Segundo Maria Filomena Gaspar “há algumas coisas que podem ser antecipadas. No regresso à “normalidade”, é expectável que sinta uma crescente ansiedade, um aumento da angustia e irritabilidade. Podem sentir-se até um pouco perdidos, é normal”.

As relações conjugais foram postas à prova e, é natural que depois disto, muitas pessoas estejam a repensar se querem ou não continuar a sua relação conjugal, que antes disto podia já estar fragilizada. A professora da FPCEUC realça que “a história romântica de que o confinamento veio contribuir para as pessoas se aproximarem, é uma ilusão. Veio colocar mais pressão na relação e é normal que se estejam a questionar “É isto que eu quero?” Continuar nesta relação?”. O conselho que deixa é para que “esperem e evitem tomar decisões precipitadas depois deste confinamento. Deem um tempo a si mesmas. Não tomem decisões importantes depois do confinamento, esperem!”

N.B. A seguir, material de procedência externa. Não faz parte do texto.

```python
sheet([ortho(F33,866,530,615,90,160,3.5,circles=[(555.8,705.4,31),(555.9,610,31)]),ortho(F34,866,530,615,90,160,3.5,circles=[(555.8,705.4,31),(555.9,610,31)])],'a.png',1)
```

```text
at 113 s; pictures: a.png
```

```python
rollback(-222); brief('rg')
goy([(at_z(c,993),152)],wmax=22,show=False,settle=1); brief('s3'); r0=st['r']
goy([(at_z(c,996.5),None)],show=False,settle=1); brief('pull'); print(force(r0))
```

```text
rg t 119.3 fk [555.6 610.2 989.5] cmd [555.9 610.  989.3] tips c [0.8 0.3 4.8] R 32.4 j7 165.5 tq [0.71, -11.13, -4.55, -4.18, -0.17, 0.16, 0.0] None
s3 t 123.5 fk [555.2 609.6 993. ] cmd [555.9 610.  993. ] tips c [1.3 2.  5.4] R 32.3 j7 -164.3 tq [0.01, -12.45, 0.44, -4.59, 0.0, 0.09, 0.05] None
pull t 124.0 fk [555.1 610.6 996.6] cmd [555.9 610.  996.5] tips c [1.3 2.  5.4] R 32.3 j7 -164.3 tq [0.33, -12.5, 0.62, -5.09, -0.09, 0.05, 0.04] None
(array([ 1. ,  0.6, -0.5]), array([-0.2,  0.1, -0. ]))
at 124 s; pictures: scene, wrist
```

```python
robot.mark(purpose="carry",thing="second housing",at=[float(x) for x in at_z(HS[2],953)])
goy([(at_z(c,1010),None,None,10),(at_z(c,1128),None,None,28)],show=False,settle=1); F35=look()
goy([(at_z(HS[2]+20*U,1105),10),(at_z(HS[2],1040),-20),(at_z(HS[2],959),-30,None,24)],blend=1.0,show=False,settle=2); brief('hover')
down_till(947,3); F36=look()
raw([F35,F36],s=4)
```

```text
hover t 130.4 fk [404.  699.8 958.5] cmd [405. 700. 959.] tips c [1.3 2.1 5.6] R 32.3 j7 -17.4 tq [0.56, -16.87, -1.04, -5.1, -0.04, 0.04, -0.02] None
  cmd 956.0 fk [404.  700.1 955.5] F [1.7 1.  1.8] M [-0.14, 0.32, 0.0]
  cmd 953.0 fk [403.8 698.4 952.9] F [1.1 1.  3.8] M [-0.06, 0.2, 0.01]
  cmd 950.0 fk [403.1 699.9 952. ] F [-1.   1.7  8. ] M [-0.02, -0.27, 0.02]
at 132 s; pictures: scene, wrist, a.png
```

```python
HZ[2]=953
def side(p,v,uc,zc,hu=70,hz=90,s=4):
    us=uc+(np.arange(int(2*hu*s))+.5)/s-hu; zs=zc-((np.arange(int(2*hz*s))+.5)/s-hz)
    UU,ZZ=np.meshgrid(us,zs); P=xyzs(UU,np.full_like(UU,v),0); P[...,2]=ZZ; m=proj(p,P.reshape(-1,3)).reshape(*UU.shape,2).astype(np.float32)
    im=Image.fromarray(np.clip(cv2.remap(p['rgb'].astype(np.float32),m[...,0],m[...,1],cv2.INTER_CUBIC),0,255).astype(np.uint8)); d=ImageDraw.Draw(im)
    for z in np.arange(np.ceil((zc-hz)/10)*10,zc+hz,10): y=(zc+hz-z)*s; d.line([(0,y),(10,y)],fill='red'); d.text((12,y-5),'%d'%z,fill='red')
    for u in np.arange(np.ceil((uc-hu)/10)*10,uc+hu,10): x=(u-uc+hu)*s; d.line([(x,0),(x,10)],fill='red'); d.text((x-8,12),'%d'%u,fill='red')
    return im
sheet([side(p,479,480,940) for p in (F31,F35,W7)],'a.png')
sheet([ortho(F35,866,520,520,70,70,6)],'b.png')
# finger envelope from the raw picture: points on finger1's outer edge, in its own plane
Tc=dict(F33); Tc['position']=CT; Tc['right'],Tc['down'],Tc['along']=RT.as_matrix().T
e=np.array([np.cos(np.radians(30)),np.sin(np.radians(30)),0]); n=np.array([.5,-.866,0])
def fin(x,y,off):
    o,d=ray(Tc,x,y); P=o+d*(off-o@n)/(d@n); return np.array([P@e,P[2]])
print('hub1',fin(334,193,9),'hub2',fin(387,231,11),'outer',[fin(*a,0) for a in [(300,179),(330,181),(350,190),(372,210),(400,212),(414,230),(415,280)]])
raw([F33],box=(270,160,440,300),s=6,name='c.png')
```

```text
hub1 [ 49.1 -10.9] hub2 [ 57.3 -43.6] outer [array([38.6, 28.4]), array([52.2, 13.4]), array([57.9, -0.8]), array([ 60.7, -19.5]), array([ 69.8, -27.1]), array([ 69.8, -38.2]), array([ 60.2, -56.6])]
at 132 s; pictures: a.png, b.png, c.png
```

Para as crianças, as dificuldades também vão existir porque “todos os momentos de transição têm o stress associado”. É normal que as crianças, depois deste confinamento, possam estar mais irritadas, mais desobedientes e híper estimuladas. Quando chegar este momento, vão precisar ainda mais de pais e mães com saúde mental, prontos para lhes darem estabilidade emocional e consistência.

É importante começar, desde já, a preparar as crianças para a mudança que se avizinha. Maria Filomena Gaspar deixa um exercício prático para fazer com as crianças mais pequeninas, “os pais podem falar com fantoches em que o fantoche é um menino que vai voltar para a escola” e fazer perguntas ao filho “Este menino vai voltar para a escola, o que achas que ele está a sentir?”. As crianças vão expor os seus próprios sentimentos e os pais devem analisar as respostas e trabalha-las com os filhos.